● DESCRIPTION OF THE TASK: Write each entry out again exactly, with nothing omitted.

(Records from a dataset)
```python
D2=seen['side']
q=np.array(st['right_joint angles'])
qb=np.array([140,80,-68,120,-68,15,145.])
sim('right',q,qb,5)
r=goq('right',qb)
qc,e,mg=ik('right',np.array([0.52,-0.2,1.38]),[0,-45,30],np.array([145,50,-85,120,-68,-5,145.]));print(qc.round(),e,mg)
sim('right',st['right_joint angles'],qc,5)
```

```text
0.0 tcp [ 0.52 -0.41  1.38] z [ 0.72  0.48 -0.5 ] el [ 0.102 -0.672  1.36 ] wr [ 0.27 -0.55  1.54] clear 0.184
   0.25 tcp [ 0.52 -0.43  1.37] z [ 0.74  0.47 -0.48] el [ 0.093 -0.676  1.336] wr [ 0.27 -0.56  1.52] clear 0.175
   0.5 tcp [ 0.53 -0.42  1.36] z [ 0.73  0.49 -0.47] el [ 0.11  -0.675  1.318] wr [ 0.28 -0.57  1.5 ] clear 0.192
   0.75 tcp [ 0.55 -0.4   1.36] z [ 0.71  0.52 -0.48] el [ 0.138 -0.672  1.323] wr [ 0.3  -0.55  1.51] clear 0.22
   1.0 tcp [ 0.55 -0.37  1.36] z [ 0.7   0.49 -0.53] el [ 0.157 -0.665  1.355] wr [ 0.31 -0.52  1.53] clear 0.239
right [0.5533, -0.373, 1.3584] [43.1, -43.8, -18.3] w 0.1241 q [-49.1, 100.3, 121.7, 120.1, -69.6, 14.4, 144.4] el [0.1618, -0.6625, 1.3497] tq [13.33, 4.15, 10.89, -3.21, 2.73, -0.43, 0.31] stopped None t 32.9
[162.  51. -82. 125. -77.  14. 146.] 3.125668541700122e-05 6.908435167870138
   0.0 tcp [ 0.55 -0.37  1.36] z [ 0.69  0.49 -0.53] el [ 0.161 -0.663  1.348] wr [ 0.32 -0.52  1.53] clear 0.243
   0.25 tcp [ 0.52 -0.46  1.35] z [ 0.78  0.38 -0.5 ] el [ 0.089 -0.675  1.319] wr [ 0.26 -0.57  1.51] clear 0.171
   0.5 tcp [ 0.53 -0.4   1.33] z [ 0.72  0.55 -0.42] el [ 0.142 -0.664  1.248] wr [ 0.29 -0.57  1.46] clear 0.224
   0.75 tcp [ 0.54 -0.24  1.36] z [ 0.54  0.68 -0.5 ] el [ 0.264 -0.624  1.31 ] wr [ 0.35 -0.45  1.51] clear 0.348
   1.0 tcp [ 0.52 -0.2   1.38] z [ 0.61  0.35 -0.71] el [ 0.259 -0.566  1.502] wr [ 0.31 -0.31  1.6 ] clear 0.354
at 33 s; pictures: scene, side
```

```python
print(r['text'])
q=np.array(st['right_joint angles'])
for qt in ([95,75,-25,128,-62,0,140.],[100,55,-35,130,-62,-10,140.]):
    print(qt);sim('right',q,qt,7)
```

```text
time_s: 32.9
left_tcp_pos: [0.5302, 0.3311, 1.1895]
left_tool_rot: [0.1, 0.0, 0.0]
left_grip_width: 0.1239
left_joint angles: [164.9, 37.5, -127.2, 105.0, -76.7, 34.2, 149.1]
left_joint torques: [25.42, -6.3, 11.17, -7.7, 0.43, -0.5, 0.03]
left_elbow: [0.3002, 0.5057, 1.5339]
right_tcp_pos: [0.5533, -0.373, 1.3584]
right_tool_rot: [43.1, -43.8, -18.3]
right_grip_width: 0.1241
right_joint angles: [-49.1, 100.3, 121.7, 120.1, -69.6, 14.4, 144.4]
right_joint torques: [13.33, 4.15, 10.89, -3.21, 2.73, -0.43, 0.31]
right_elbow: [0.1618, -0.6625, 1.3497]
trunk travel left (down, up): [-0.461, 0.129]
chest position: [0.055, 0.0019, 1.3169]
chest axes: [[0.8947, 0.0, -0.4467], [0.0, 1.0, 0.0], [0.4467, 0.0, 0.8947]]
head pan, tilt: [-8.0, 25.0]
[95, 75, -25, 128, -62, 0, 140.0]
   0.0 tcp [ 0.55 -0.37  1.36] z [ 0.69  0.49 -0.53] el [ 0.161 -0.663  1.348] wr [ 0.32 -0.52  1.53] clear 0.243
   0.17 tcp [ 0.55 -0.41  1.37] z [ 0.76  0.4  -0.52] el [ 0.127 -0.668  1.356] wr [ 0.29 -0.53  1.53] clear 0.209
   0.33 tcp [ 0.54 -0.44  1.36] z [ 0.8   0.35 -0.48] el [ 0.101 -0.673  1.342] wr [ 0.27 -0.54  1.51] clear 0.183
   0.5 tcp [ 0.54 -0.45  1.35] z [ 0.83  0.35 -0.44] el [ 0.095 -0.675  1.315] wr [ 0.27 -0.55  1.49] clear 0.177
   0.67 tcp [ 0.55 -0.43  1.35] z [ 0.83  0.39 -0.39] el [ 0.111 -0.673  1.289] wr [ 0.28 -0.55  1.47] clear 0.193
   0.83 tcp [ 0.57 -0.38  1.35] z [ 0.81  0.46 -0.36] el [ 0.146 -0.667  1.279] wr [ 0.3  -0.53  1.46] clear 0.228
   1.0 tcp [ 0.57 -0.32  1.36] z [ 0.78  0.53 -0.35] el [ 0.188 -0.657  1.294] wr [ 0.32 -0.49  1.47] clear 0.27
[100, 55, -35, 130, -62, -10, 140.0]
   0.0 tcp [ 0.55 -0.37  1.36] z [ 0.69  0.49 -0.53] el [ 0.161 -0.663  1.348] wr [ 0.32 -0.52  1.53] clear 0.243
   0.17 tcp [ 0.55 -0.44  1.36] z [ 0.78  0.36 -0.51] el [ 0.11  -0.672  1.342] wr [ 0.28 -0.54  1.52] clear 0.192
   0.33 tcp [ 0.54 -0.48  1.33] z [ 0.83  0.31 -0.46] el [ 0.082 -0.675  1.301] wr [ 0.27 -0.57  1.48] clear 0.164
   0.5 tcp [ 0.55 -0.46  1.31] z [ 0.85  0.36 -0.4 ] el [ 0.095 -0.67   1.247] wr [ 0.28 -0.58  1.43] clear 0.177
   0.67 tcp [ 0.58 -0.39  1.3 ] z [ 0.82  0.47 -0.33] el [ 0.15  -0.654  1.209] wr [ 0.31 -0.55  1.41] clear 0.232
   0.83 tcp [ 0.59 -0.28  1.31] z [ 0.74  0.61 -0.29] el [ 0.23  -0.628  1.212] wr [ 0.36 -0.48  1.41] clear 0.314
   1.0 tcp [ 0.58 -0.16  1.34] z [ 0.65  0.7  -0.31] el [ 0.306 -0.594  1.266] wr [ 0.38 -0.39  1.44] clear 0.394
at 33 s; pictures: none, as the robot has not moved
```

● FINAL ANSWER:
```python
D2=seen['side']
q=np.array(st['right_joint angles'])
qb=np.array([140,80,-68,120,-68,15,145.])
sim('right',q,qb,5)
r=goq('right',qb)
qc,e,mg=ik('right',np.array([0.52,-0.2,1.38]),[0,-45,30],np.array([145,50,-85,120,-68,-5,145.]));print(qc.round(),e,mg)
sim('right',st['right_joint angles'],qc,5)
```

```text
0.0 tcp [ 0.52 -0.41  1.38] z [ 0.72  0.48 -0.5 ] el [ 0.102 -0.672  1.36 ] wr [ 0.27 -0.55  1.54] clear 0.184
   0.25 tcp [ 0.52 -0.43  1.37] z [ 0.74  0.47 -0.48] el [ 0.093 -0.676  1.336] wr [ 0.27 -0.56  1.52] clear 0.175
   0.5 tcp [ 0.53 -0.42  1.36] z [ 0.73  0.49 -0.47] el [ 0.11  -0.675  1.318] wr [ 0.28 -0.57  1.5 ] clear 0.192
   0.75 tcp [ 0.55 -0.4   1.36] z [ 0.71  0.52 -0.48] el [ 0.138 -0.672  1.323] wr [ 0.3  -0.55  1.51] clear 0.22
   1.0 tcp [ 0.55 -0.37  1.36] z [ 0.7   0.49 -0.53] el [ 0.157 -0.665  1.355] wr [ 0.31 -0.52  1.53] clear 0.239
right [0.5533, -0.373, 1.3584] [43.1, -43.8, -18.3] w 0.1241 q [-49.1, 100.3, 121.7, 120.1, -69.6, 14.4, 144.4] el [0.1618, -0.6625, 1.3497] tq [13.33, 4.15, 10.89, -3.21, 2.73, -0.43, 0.31] stopped None t 32.9
[162.  51. -82. 125. -77.  14. 146.] 3.125668541700122e-05 6.908435167870138
   0.0 tcp [ 0.55 -0.37  1.36] z [ 0.69  0.49 -0.53] el [ 0.161 -0.663  1.348] wr [ 0.32 -0.52  1.53] clear 0.243
   0.25 tcp [ 0.52 -0.46  1.35] z [ 0.78  0.38 -0.5 ] el [ 0.089 -0.675  1.319] wr [ 0.26 -0.57  1.51] clear 0.171
   0.5 tcp [ 0.53 -0.4   1.33] z [ 0.72  0.55 -0.42] el [ 0.142 -0.664  1.248] wr [ 0.29 -0.57  1.46] clear 0.224
   0.75 tcp [ 0.54 -0.24  1.36] z [ 0.54  0.68 -0.5 ] el [ 0.264 -0.624  1.31 ] wr [ 0.35 -0.45  1.51] clear 0.348
   1.0 tcp [ 0.52 -0.2   1.38] z [ 0.61  0.35 -0.71] el [ 0.259 -0.566  1.502] wr [ 0.31 -0.31  1.6 ] clear 0.354
at 33 s; pictures: scene, side
```

```python
print(r['text'])
q=np.array(st['right_joint angles'])
for qt in ([95,75,-25,128,-62,0,140.],[100,55,-35,130,-62,-10,140.]):
    print(qt);sim('right',q,qt,7)
```

```text
time_s: 32.9
left_tcp_pos: [0.5302, 0.3311, 1.1895]
left_tool_rot: [0.1, 0.0, 0.0]
left_grip_width: 0.1239
left_joint angles: [164.9, 37.5, -127.2, 105.0, -76.7, 34.2, 149.1]
left_joint torques: [25.42, -6.3, 11.17, -7.7, 0.43, -0.5, 0.03]
left_elbow: [0.3002, 0.5057, 1.5339]
right_tcp_pos: [0.5533, -0.373, 1.3584]
right_tool_rot: [43.1, -43.8, -18.3]
right_grip_width: 0.1241
right_joint angles: [-49.1, 100.3, 121.7, 120.1, -69.6, 14.4, 144.4]
right_joint torques: [13.33, 4.15, 10.89, -3.21, 2.73, -0.43, 0.31]
right_elbow: [0.1618, -0.6625, 1.3497]
trunk travel left (down, up): [-0.461, 0.129]
chest position: [0.055, 0.0019, 1.3169]
chest axes: [[0.8947, 0.0, -0.4467], [0.0, 1.0, 0.0], [0.4467, 0.0, 0.8947]]
head pan, tilt: [-8.0, 25.0]
[95, 75, -25, 128, -62, 0, 140.0]
   0.0 tcp [ 0.55 -0.37  1.36] z [ 0.69  0.49 -0.53] el [ 0.161 -0.663  1.348] wr [ 0.32 -0.52  1.53] clear 0.243
   0.17 tcp [ 0.55 -0.41  1.37] z [ 0.76  0.4  -0.52] el [ 0.127 -0.668  1.356] wr [ 0.29 -0.53  1.53] clear 0.209
   0.33 tcp [ 0.54 -0.44  1.36] z [ 0.8   0.35 -0.48] el [ 0.101 -0.673  1.342] wr [ 0.27 -0.54  1.51] clear 0.183
   0.5 tcp [ 0.54 -0.45  1.35] z [ 0.83  0.35 -0.44] el [ 0.095 -0.675  1.315] wr [ 0.27 -0.55  1.49] clear 0.177
   0.67 tcp [ 0.55 -0.43  1.35] z [ 0.83  0.39 -0.39] el [ 0.111 -0.673  1.289] wr [ 0.28 -0.55  1.47] clear 0.193
   0.83 tcp [ 0.57 -0.38  1.35] z [ 0.81  0.46 -0.36] el [ 0.146 -0.667  1.279] wr [ 0.3  -0.53  1.46] clear 0.228
   1.0 tcp [ 0.57 -0.32  1.36] z [ 0.78  0.53 -0.35] el [ 0.188 -0.657  1.294] wr [ 0.32 -0.49  1.47] clear 0.27
[100, 55, -35, 130, -62, -10, 140.0]
   0.0 tcp [ 0.55 -0.37  1.36] z [ 0.69  0.49 -0.53] el [ 0.161 -0.663  1.348] wr [ 0.32 -0.52  1.53] clear 0.243
   0.17 tcp [ 0.55 -0.44  1.36] z [ 0.78  0.36 -0.51] el [ 0.11  -0.672  1.342] wr [ 0.28 -0.54  1.52] clear 0.192
   0.33 tcp [ 0.54 -0.48  1.33] z [ 0.83  0.31 -0.46] el [ 0.082 -0.675  1.301] wr [ 0.27 -0.57  1.48] clear 0.164
   0.5 tcp [ 0.55 -0.46  1.31] z [ 0.85  0.36 -0.4 ] el [ 0.095 -0.67   1.247] wr [ 0.28 -0.58  1.43] clear 0.177
   0.67 tcp [ 0.58 -0.39  1.3 ] z [ 0.82  0.47 -0.33] el [ 0.15  -0.654  1.209] wr [ 0.31 -0.55  1.41] clear 0.232
   0.83 tcp [ 0.59 -0.28  1.31] z [ 0.74  0.61 -0.29] el [ 0.23  -0.628  1.212] wr [ 0.36 -0.48  1.41] clear 0.314
   1.0 tcp [ 0.58 -0.16  1.34] z [ 0.65  0.7  -0.31] el [ 0.306 -0.594  1.266] wr [ 0.38 -0.39  1.44] clear 0.394
at 33 s; pictures: none, as the robot has not moved
```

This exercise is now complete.